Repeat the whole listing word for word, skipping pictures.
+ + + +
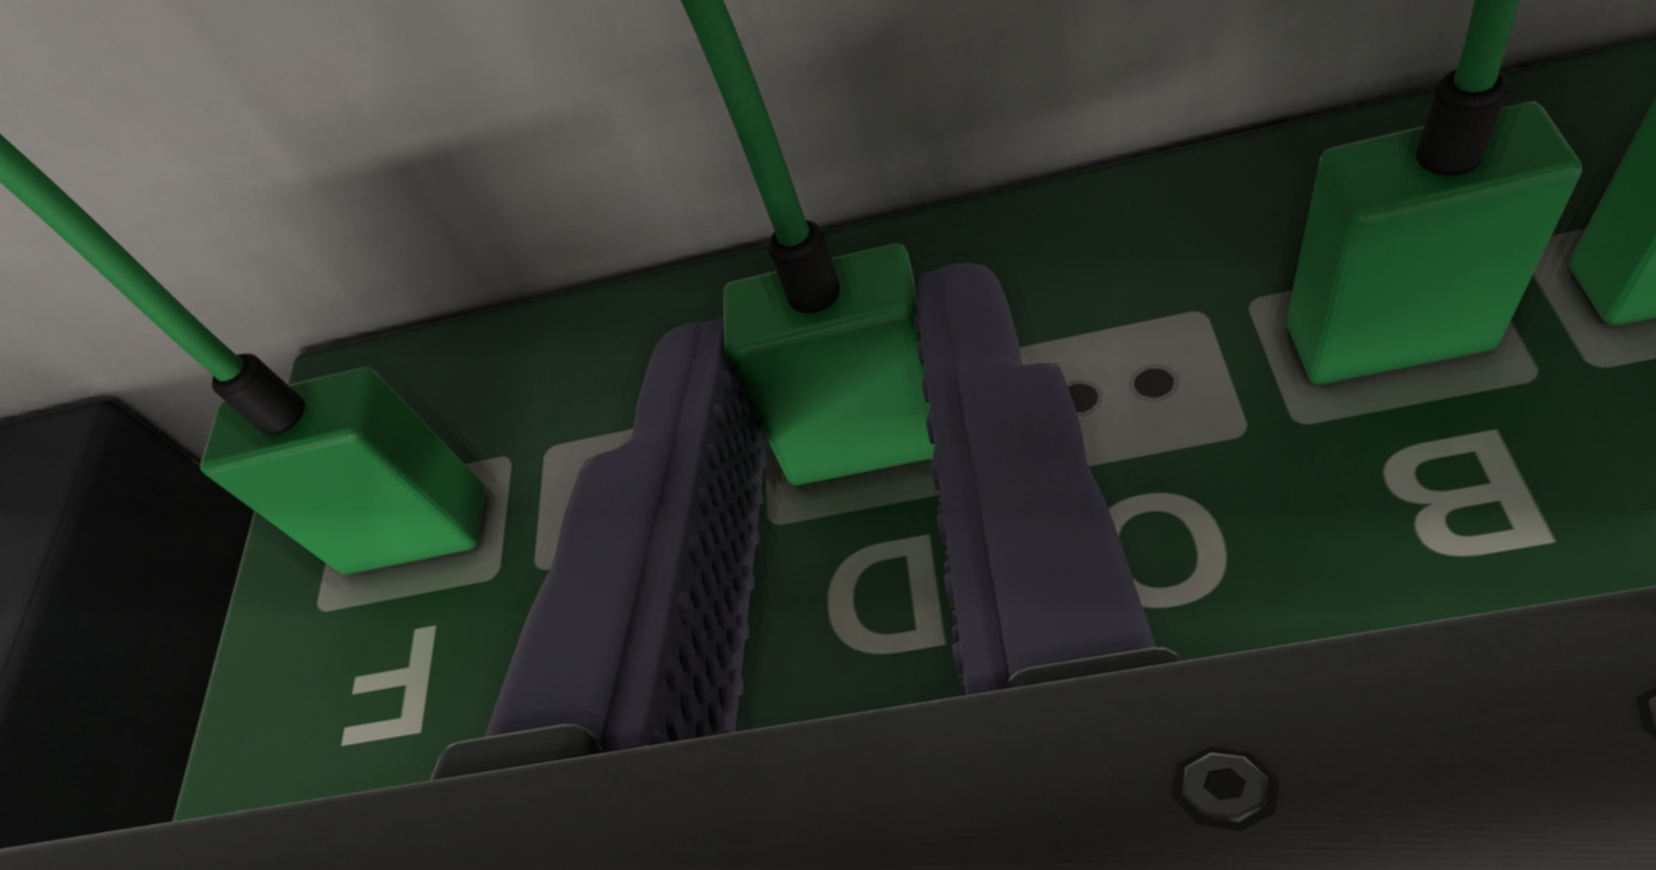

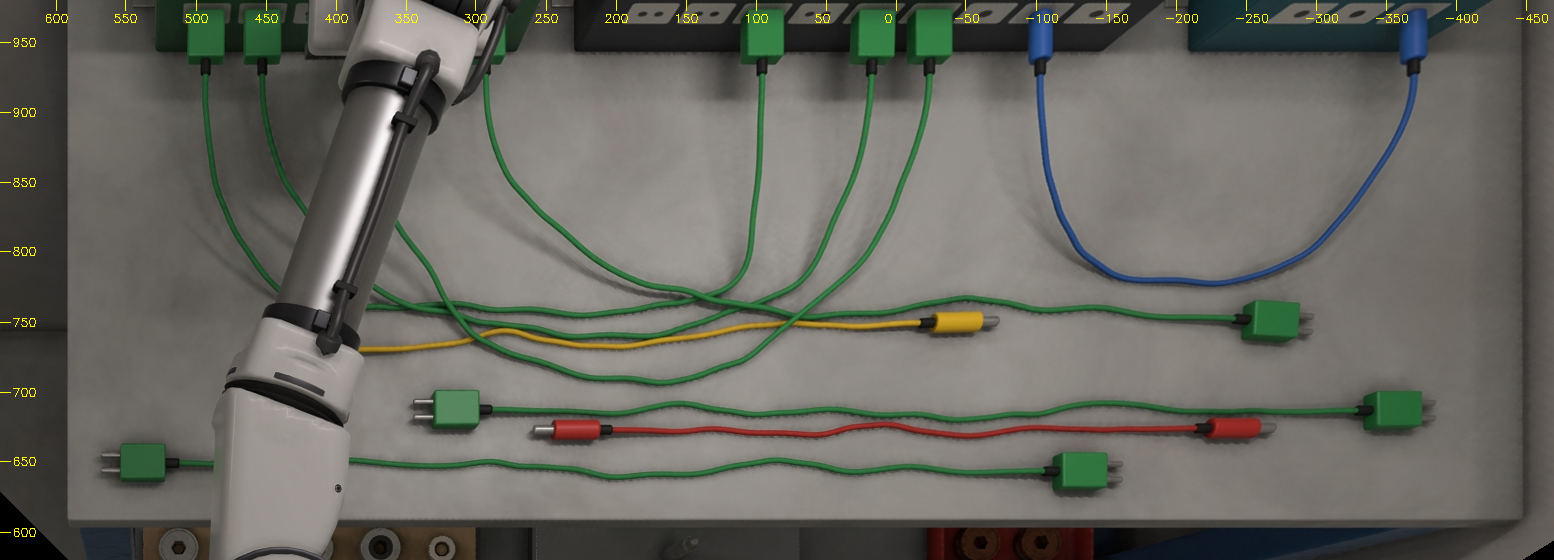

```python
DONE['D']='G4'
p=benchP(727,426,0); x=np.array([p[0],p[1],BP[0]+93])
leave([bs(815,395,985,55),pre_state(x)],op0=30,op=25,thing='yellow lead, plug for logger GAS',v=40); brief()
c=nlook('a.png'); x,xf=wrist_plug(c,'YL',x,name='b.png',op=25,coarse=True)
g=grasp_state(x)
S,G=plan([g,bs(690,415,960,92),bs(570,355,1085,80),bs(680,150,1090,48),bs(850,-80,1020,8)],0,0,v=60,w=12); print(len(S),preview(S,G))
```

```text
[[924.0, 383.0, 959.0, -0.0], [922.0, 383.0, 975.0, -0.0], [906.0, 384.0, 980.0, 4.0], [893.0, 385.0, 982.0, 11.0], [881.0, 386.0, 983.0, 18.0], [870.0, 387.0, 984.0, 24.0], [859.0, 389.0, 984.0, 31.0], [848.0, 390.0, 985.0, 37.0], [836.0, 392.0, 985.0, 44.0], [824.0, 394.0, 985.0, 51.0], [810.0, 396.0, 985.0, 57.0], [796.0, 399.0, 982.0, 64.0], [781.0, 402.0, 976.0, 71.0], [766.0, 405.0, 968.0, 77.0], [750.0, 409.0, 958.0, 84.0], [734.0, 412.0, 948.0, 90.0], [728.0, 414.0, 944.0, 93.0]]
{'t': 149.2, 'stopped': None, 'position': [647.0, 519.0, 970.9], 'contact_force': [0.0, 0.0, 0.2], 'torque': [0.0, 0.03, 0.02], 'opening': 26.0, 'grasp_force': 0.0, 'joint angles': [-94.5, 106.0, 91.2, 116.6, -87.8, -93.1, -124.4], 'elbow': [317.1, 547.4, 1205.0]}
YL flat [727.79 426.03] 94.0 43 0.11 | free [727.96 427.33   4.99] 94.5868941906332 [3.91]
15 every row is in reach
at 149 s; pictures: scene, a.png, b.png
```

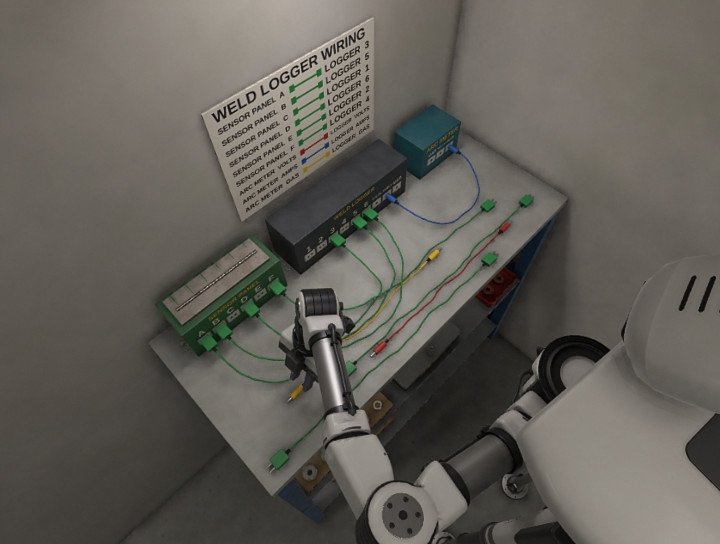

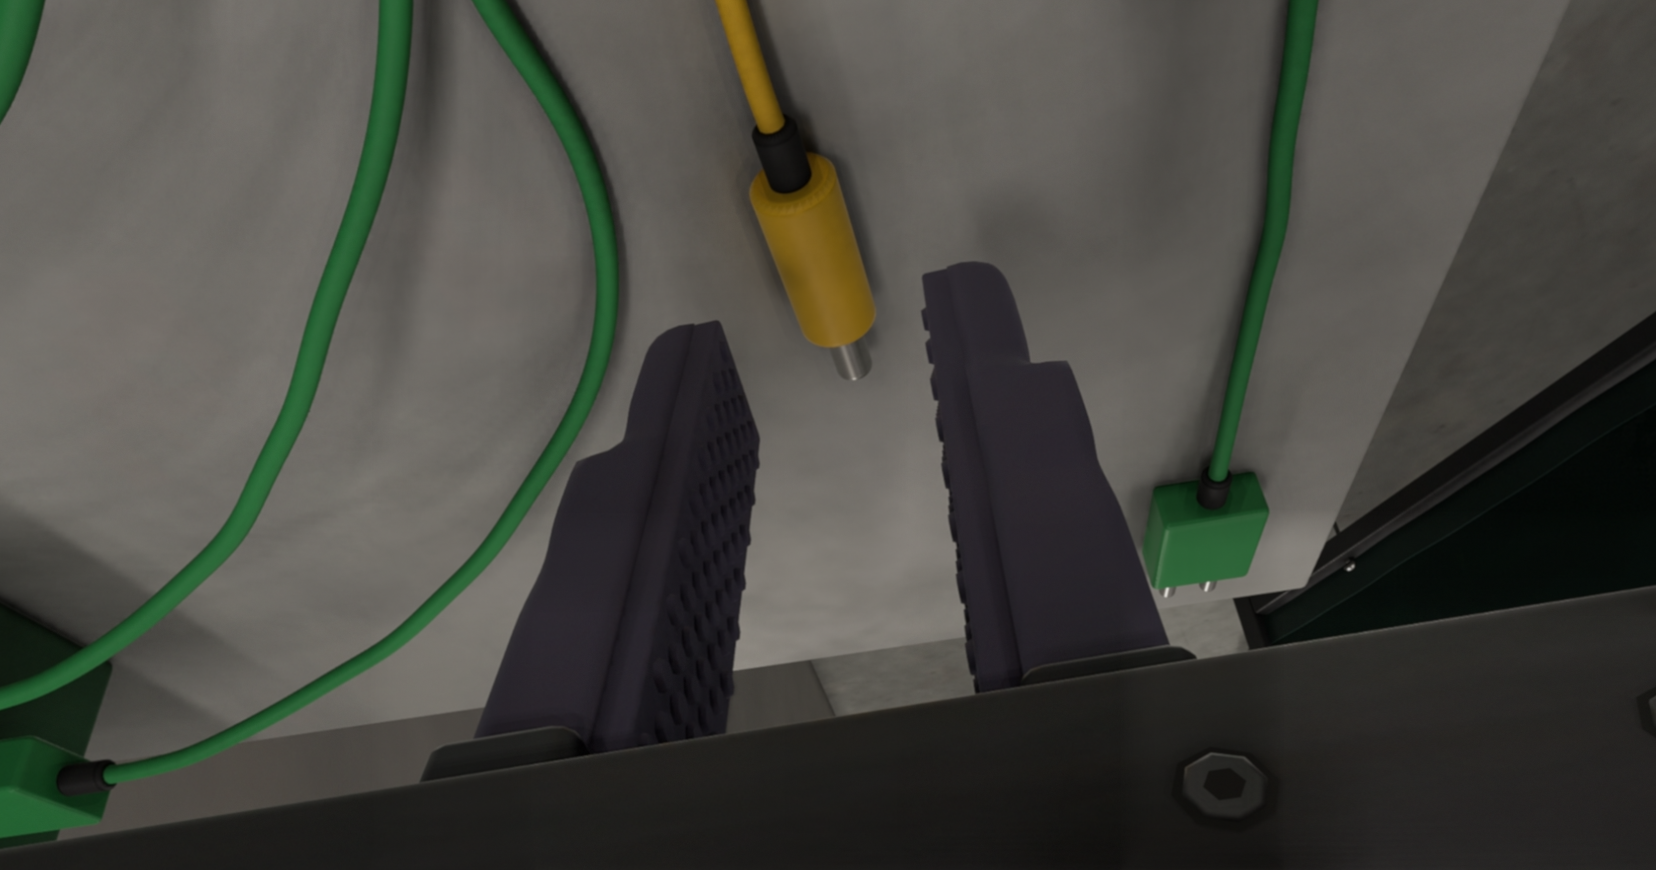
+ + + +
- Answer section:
```python
DONE['D']='G4'
p=benchP(727,426,0); x=np.array([p[0],p[1],BP[0]+93])
leave([bs(815,395,985,55),pre_state(x)],op0=30,op=25,thing='yellow lead, plug for logger GAS',v=40); brief()
c=nlook('a.png'); x,xf=wrist_plug(c,'YL',x,name='b.png',op=25,coarse=True)
g=grasp_state(x)
S,G=plan([g,bs(690,415,960,92),bs(570,355,1085,80),bs(680,150,1090,48),bs(850,-80,1020,8)],0,0,v=60,w=12); print(len(S),preview(S,G))
```

```text
[[924.0, 383.0, 959.0, -0.0], [922.0, 383.0, 975.0, -0.0], [906.0, 384.0, 980.0, 4.0], [893.0, 385.0, 982.0, 11.0], [881.0, 386.0, 983.0, 18.0], [870.0, 387.0, 984.0, 24.0], [859.0, 389.0, 984.0, 31.0], [848.0, 390.0, 985.0, 37.0], [836.0, 392.0, 985.0, 44.0], [824.0, 394.0, 985.0, 51.0], [810.0, 396.0, 985.0, 57.0], [796.0, 399.0, 982.0, 64.0], [781.0, 402.0, 976.0, 71.0], [766.0, 405.0, 968.0, 77.0], [750.0, 409.0, 958.0, 84.0], [734.0, 412.0, 948.0, 90.0], [728.0, 414.0, 944.0, 93.0]]
{'t': 149.2, 'stopped': None, 'position': [647.0, 519.0, 970.9], 'contact_force': [0.0, 0.0, 0.2], 'torque': [0.0, 0.03, 0.02], 'opening': 26.0, 'grasp_force': 0.0, 'joint angles': [-94.5, 106.0, 91.2, 116.6, -87.8, -93.1, -124.4], 'elbow': [317.1, 547.4, 1205.0]}
YL flat [727.79 426.03] 94.0 43 0.11 | free [727.96 427.33   4.99] 94.5868941906332 [3.91]
15 every row is in reach
at 149 s; pictures: scene, a.png, b.png
```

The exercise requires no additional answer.